O petróleo do nosso pré-sal é mais limpo em razão de seu menor teor de enxofre, o que permite produzir combustíveis menos poluentes. Graças à capacidade técnica da Petrobras, aliada à sua política de investimento e à adoção de práticas condizentes com as das economias mais avançadas do mundo, o Brasil estará apto a abastecer o mercado interno e o externo com produtos de alta qualidade e baixo custo.

Precisamos aumentar a disponibilidade de biocombustível e de bioenergia. Já temos no país plantas de biogás, etanol de segunda geração e pellets de biomassa, mas ainda em pequena quantidade. Há capacidade de multiplicar nossos números. O mesmo ocorre com o potencial de energia solar. Paralelamente a isso, as enormes descobertas de gás natural no nosso pré-sal serão fundamentais para a transição energética. Afinal, trata-se de um energético mais limpo, capaz de reduzir bastante as emissões em comparação com o carvão e o óleo combustível.

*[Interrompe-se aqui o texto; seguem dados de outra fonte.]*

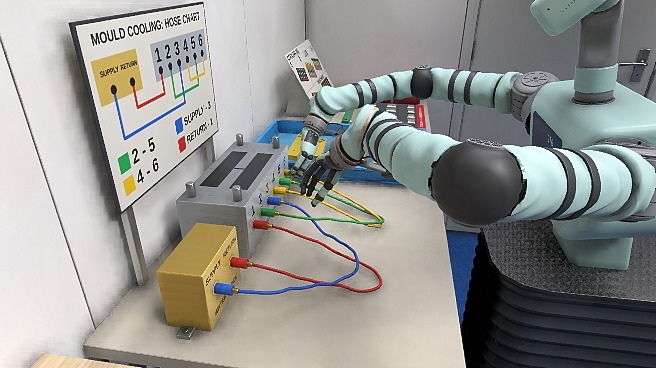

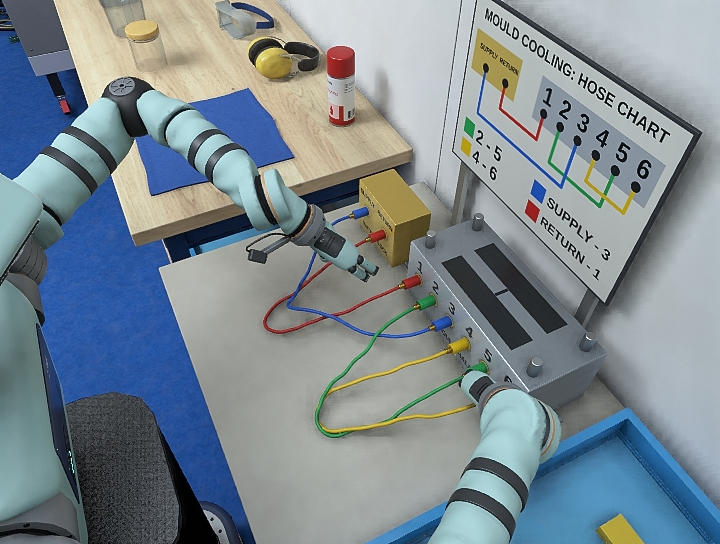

Devemos avançar cada vez mais nesta área e desse modo evitar que outro país do mundo tome de nós essa vanguarda. Risco para isso não nos falta. Todos nós conhecemos nossa complexidade: burocracia, imprevisibilidade regulatória, disputas políticas e dificuldade de acesso a capital, entre outras. Não podemos desperdiçar a chance de consolidar o Brasil como uma verdadeira potência verde.

*  Luis Henrique Guimarães é presidente da Cosan.